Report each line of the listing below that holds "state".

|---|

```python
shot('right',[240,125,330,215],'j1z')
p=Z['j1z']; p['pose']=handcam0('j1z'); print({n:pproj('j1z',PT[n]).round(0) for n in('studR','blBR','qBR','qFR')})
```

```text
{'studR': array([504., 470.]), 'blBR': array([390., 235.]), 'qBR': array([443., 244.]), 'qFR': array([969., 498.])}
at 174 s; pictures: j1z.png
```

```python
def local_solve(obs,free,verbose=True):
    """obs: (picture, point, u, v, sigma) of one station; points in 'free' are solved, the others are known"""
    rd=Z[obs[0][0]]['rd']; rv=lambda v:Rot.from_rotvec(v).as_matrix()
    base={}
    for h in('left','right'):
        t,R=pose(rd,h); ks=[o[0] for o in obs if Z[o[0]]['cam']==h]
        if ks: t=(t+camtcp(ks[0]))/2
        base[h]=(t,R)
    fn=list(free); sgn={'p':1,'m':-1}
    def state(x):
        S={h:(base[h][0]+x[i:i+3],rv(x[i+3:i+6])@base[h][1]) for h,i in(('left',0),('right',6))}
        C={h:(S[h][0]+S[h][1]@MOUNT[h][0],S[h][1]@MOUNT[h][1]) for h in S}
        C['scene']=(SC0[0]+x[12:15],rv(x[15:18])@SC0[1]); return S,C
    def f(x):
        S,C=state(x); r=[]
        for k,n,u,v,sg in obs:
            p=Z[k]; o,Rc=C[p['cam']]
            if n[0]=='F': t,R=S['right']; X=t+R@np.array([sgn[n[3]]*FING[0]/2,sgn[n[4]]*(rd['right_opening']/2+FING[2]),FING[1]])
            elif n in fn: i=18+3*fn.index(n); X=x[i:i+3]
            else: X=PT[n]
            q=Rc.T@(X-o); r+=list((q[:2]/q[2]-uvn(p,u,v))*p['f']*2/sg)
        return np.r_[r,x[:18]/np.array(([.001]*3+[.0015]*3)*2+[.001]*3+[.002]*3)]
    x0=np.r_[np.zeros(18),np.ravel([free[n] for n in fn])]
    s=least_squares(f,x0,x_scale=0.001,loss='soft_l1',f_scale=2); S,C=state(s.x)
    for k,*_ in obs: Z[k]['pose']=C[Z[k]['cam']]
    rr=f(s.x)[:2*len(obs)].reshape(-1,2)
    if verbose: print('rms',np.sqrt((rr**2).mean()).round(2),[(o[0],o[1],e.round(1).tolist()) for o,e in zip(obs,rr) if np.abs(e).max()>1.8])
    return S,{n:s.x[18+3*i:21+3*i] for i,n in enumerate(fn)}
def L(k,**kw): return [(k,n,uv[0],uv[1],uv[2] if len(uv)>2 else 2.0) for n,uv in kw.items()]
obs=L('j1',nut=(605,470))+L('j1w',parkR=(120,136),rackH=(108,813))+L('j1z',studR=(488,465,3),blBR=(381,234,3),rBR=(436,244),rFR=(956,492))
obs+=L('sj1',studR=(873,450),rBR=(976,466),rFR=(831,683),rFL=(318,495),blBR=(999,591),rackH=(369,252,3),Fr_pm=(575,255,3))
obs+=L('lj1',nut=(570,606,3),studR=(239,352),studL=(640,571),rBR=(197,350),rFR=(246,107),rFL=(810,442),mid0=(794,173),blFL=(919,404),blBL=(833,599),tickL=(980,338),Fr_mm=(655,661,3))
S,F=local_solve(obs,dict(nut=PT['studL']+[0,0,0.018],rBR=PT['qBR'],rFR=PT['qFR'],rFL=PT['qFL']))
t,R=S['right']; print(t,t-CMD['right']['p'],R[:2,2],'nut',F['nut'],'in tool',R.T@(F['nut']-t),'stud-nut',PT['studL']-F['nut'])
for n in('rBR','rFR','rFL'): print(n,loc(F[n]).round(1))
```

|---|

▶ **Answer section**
    def state(x):
        S,C=state(x); r=[]
    s=least_squares(f,x0,x_scale=0.001,loss='soft_l1',f_scale=2); S,C=state(s.x)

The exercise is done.